A while back, I tackled this post and got everything up and running:
http://evilrouters.net/2009/08/21/getting-bgp-routes-into-dynamips-with-video/
First of all, thanks to evilrouters.net for figuring out the hard parts so we could build this into a VM. After basking for a while in the high geek factor of this project, it gave me an idea to build a VM that could be distributed among network engineers and IT professionals. The idea is to easily spin up one or more full BGP tables to test a particular network design or convergence speed, playing with BGP attributes, etc. After a few months of tweaking it and getting the VM ready for distribution, we finally are ready to put it out for everyone to use.
Network Diagram
Here is an overview of the topology we used for testing our full BGP table. This can be done a number of different ways and you can use just about any combination of Hypervisors including VM Ware and VirtualBox which are the two downloads included in this post. In this setup, we are using a MikroTik x86 VM to peer into the Ubuntu VM that has copies of the global table. It established an EBGP peering over 10.254.253.0/24 and takes in a full table.
Getting started
First you need to download either the VM Ware or VirtualBox OVA files and import them into your hypervisor. The setup and installation of VM Ware ESXi or VirtualBox is beyond the scope of this post, so please google it if you need help.
Downloads
Powering up the VM
Once you have successfully imported the VM, you will get a screen that looks like this:
Credentials
Here are the credentials which you can change if needed.
username: bgpuser
password: bgpuser
sudo password: bgpuser
Bridging the VM NIC to your lab network
In order to have IP connectivity to another router (physical or virtual) you will need to setup the VM NIC to connect to the network you want to test on. There are a number of different ways to connect VMs into a virtual or physical network.

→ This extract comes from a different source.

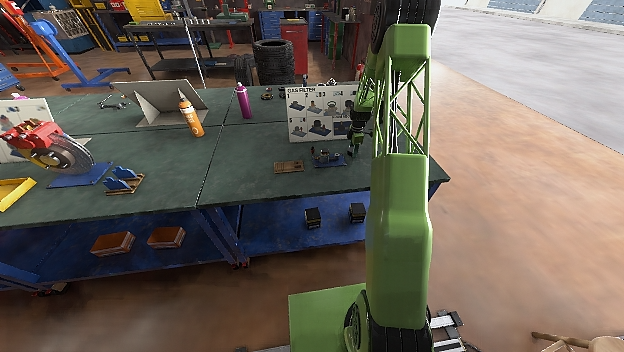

VM Ware – we connected the VM to the default VM management network (which is a physical server NIC) so it could reach other VMs and physical lab routers
VirtualBox – we bridged the VM to the NIC of the desktop we are running VirtualBox on so it could reach other VMs and physical lab routers
BGP Feeds that are used in this VM
The BGP feeds that are available come from the RIPE RIS Raw Data page and were archived in January 2016. We included 6 different tables from 4 continents so you can have up to 6 unique BGP tables to use in your lab testing. See the next section for the syntax to use for one of these files.
RIPE RRC | File Name |
---|---|
rrc00.ripe.net | ISP1-Europe-Amsterdam-Jan-2016 |
rrc01.ripe.net | ISP2-Europe-London-Jan-2016 |
rrc06.ripe.net | ISP3-Asia-Tokyo-Jan-2016 |
rrc15.ripe.net | ISP4-SouthAmerica-SaoPaulo-Jan-2016 |
rrc11.ripe.net | ISP5-NorthAmerica-NewYork-Jan-2016 |
rrc14.ripe.net | ISP6-NorthAmerica-PaloAlto-Jan-2016 |
Important Note !!!! – Using this VM does not provide connectivity to the Internet and will likely cause an outage when connected to a production network with live BGP peerings. This VM is intended to simulate an upstream peering for testing and lab development.
Setting up a BGP peering – BGP VM
Once you have IP connectivity and can ping the router you want to peer with, you can set up a peering on the VM. Here is the command syntax – first change to the bgp directory and issue the command below (with edits for your IPs and AS numbers)
bgpuser@Full-BGP-Global-Table-VM:~$ cd bgp bgpuser@Full-BGP-Global-Table-VM:~/bgp$ sudo ./bgp_simple.pl -myas 65000 -myip 10.254.253.112 -peerip 10.254.253.75 -peeras 65051 -p ISP1-Europe-Amsterdam-Jan-2016
Options for the BGP Peering (using the program bgp_simple ver 0.12)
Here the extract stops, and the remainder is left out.